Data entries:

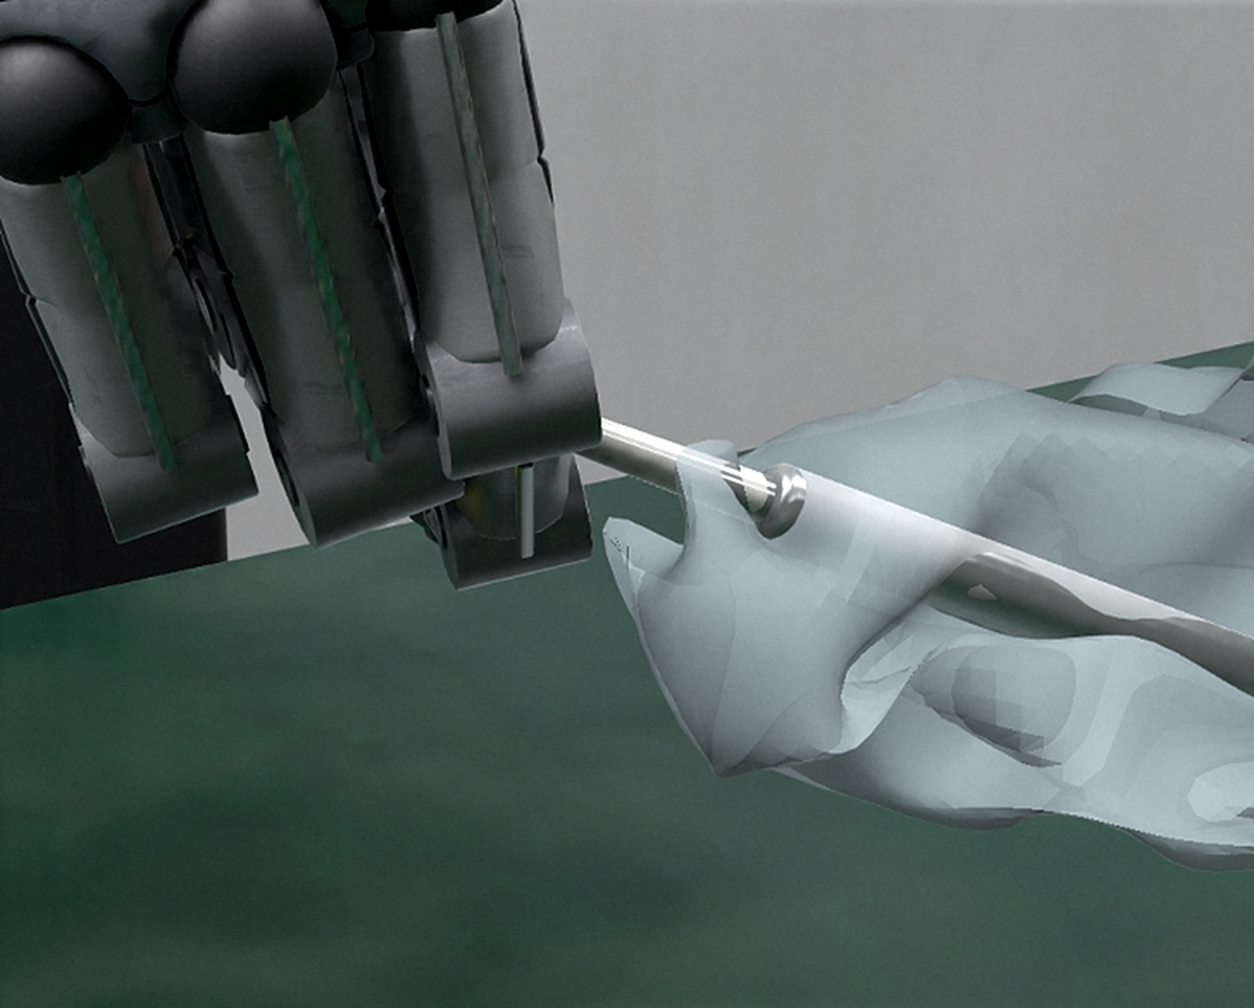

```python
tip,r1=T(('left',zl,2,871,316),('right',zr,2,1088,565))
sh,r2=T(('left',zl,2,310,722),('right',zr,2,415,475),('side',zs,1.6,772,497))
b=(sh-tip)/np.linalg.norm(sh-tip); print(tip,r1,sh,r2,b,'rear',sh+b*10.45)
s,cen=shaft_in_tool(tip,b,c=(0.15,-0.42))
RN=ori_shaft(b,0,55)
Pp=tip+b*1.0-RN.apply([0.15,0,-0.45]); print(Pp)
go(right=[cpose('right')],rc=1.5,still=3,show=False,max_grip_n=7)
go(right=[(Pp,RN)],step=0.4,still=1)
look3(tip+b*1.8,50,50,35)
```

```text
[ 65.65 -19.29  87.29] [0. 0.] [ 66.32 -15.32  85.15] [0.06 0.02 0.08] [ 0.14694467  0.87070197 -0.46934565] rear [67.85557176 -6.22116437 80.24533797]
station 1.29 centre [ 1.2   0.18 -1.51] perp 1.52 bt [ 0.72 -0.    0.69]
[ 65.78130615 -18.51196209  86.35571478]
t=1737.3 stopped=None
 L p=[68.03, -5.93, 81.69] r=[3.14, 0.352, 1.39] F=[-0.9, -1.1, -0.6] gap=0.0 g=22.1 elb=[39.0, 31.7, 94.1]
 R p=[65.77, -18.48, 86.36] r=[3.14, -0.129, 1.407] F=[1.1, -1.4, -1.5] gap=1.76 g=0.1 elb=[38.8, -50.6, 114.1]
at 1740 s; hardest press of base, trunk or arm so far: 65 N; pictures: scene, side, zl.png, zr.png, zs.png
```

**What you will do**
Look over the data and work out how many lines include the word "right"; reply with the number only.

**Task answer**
4